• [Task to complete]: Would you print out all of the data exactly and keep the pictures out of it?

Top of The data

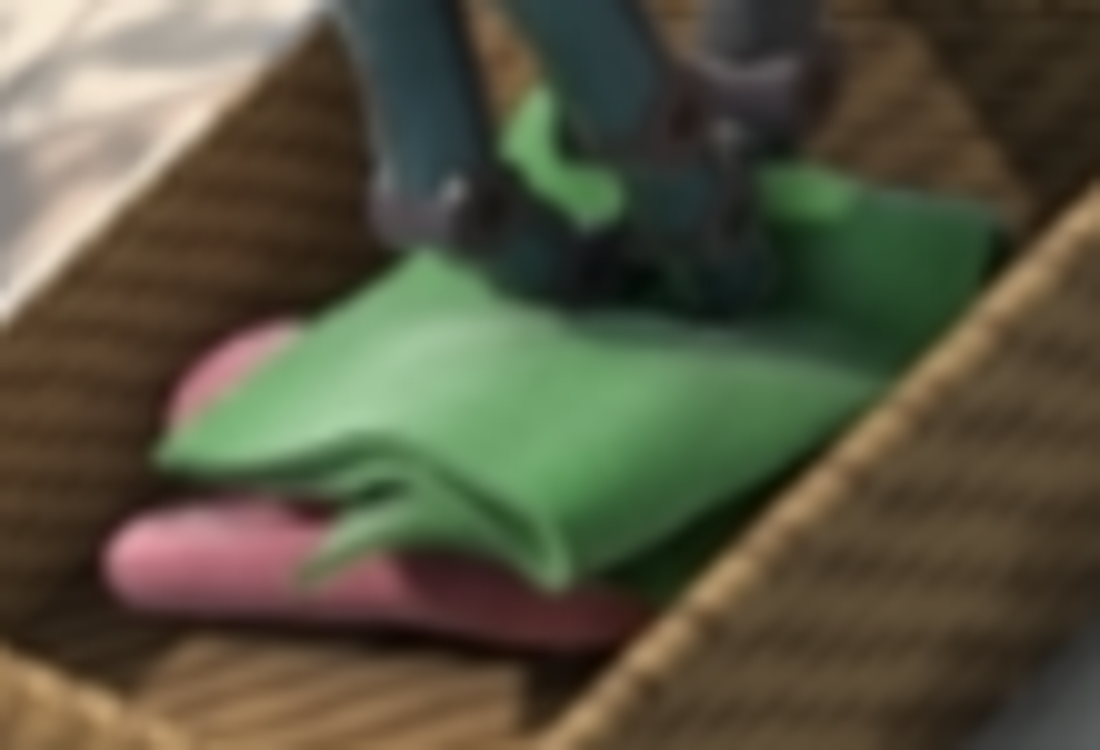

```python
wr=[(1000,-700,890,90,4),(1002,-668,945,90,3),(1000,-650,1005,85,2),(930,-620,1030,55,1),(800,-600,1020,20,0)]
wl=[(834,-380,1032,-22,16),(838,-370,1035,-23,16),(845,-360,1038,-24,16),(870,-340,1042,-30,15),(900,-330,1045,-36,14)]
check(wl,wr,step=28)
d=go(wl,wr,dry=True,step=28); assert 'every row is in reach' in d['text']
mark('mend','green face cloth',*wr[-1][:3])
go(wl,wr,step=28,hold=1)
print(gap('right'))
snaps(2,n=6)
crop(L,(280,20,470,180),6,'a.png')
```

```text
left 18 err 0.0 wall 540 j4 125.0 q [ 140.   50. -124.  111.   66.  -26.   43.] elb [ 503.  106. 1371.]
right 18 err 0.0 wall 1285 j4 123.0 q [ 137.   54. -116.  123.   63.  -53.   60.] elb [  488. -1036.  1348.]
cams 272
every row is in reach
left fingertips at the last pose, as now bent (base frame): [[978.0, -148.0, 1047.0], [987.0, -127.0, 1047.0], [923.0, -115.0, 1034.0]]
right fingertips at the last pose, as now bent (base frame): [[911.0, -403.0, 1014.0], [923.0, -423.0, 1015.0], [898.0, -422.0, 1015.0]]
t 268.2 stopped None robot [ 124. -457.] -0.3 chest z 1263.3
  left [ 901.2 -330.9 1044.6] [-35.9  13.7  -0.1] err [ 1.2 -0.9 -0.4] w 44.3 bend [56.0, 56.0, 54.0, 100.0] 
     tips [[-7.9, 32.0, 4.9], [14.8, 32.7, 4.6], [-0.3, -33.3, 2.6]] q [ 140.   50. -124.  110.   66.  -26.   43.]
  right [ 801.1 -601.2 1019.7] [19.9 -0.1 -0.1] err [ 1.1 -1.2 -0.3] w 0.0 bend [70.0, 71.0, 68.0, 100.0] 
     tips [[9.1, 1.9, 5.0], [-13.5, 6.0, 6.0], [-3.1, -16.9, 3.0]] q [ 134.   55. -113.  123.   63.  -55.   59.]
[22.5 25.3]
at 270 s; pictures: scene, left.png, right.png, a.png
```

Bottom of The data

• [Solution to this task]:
```python
wr=[(1000,-700,890,90,4),(1002,-668,945,90,3),(1000,-650,1005,85,2),(930,-620,1030,55,1),(800,-600,1020,20,0)]
wl=[(834,-380,1032,-22,16),(838,-370,1035,-23,16),(845,-360,1038,-24,16),(870,-340,1042,-30,15),(900,-330,1045,-36,14)]
check(wl,wr,step=28)
d=go(wl,wr,dry=True,step=28); assert 'every row is in reach' in d['text']
mark('mend','green face cloth',*wr[-1][:3])
go(wl,wr,step=28,hold=1)
print(gap('right'))
snaps(2,n=6)
crop(L,(280,20,470,180),6,'a.png')
```

```text
left 18 err 0.0 wall 540 j4 125.0 q [ 140.   50. -124.  111.   66.  -26.   43.] elb [ 503.  106. 1371.]
right 18 err 0.0 wall 1285 j4 123.0 q [ 137.   54. -116.  123.   63.  -53.   60.] elb [  488. -1036.  1348.]
cams 272
every row is in reach
left fingertips at the last pose, as now bent (base frame): [[978.0, -148.0, 1047.0], [987.0, -127.0, 1047.0], [923.0, -115.0, 1034.0]]
right fingertips at the last pose, as now bent (base frame): [[911.0, -403.0, 1014.0], [923.0, -423.0, 1015.0], [898.0, -422.0, 1015.0]]
t 268.2 stopped None robot [ 124. -457.] -0.3 chest z 1263.3
  left [ 901.2 -330.9 1044.6] [-35.9  13.7  -0.1] err [ 1.2 -0.9 -0.4] w 44.3 bend [56.0, 56.0, 54.0, 100.0] 
     tips [[-7.9, 32.0, 4.9], [14.8, 32.7, 4.6], [-0.3, -33.3, 2.6]] q [ 140.   50. -124.  110.   66.  -26.   43.]
  right [ 801.1 -601.2 1019.7] [19.9 -0.1 -0.1] err [ 1.1 -1.2 -0.3] w 0.0 bend [70.0, 71.0, 68.0, 100.0] 
     tips [[9.1, 1.9, 5.0], [-13.5, 6.0, 6.0], [-3.1, -16.9, 3.0]] q [ 134.   55. -113.  123.   63.  -55.   59.]
[22.5 25.3]
at 270 s; pictures: scene, left.png, right.png, a.png
```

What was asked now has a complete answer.